If what I call the “triplets” namely; probability, motive and opportunity are not synchronised or timed, fire does not breakout, whether by chance or by design.
If an arson has a motive, an opportunity and a probability or chance that no one will observe (notice) him/her setting your building ablaze, he/she will go ahead and light the fire. If you live in a house, or indeed any building, that is poorly wired, and with poorly insulated electrical cables, the probability or chance of a fire outbreak are high, and one day you may wake up to witness the bitter reality of your house/building in flames.
Because it is rare for these three essentials namely; probability, motive and opportunity to occur together at the same time and favour fire, most of us ignore the possibility of a fire outbreak in our markets, corporate buildings and indeed in our own Homes.
So if fire ever breaks out, having your fire insurance policy to cover your financial losses is a big physical and psychological relief. Fire insurance is a critical safety net that nobody should do without.

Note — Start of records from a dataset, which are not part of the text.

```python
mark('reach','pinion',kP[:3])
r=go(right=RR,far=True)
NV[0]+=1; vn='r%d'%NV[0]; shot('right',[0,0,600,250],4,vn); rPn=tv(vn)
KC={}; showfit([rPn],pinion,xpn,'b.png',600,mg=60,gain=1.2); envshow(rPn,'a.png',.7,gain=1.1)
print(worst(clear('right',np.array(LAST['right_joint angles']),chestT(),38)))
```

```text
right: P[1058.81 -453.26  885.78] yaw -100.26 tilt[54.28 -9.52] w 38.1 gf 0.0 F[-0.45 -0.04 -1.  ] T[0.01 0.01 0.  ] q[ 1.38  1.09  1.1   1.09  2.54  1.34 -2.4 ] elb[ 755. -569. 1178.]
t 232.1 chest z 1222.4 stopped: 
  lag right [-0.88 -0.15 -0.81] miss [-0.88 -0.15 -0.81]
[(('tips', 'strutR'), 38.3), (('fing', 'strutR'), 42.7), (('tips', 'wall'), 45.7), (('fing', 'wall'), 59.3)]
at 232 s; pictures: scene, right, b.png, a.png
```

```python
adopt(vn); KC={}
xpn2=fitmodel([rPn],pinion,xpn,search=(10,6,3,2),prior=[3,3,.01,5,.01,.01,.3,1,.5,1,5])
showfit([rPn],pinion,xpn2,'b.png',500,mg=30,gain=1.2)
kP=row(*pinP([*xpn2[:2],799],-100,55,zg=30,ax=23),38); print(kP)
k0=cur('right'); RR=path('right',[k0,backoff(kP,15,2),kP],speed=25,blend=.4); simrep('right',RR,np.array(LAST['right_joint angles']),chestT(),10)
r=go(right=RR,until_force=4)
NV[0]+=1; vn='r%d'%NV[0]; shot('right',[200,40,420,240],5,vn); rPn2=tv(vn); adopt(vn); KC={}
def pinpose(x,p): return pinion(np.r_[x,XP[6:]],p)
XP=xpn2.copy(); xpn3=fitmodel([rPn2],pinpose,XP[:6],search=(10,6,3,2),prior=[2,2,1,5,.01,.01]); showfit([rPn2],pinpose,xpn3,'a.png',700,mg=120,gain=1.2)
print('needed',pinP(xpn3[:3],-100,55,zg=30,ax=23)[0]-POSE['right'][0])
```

Better still, history has shown us that, when you have fire insurance cover, your enemies or rivals, both real and imagined are unlikely to avenge themselves on you by torching your premises.
This is for the simple reason that your insurance company would restore your building, market or trading place to its original state, or the state that it was in, immediately before the fire outbreak. Therefore, fire insurance coverage discourages arson.
In the case of a home, along with replacement and reimbursement of burnt belongings, fire insurance cover can also provide financial assistance in finding and renting a new place to live and compensating the insured party for losses not covered under a home owner insurance plan.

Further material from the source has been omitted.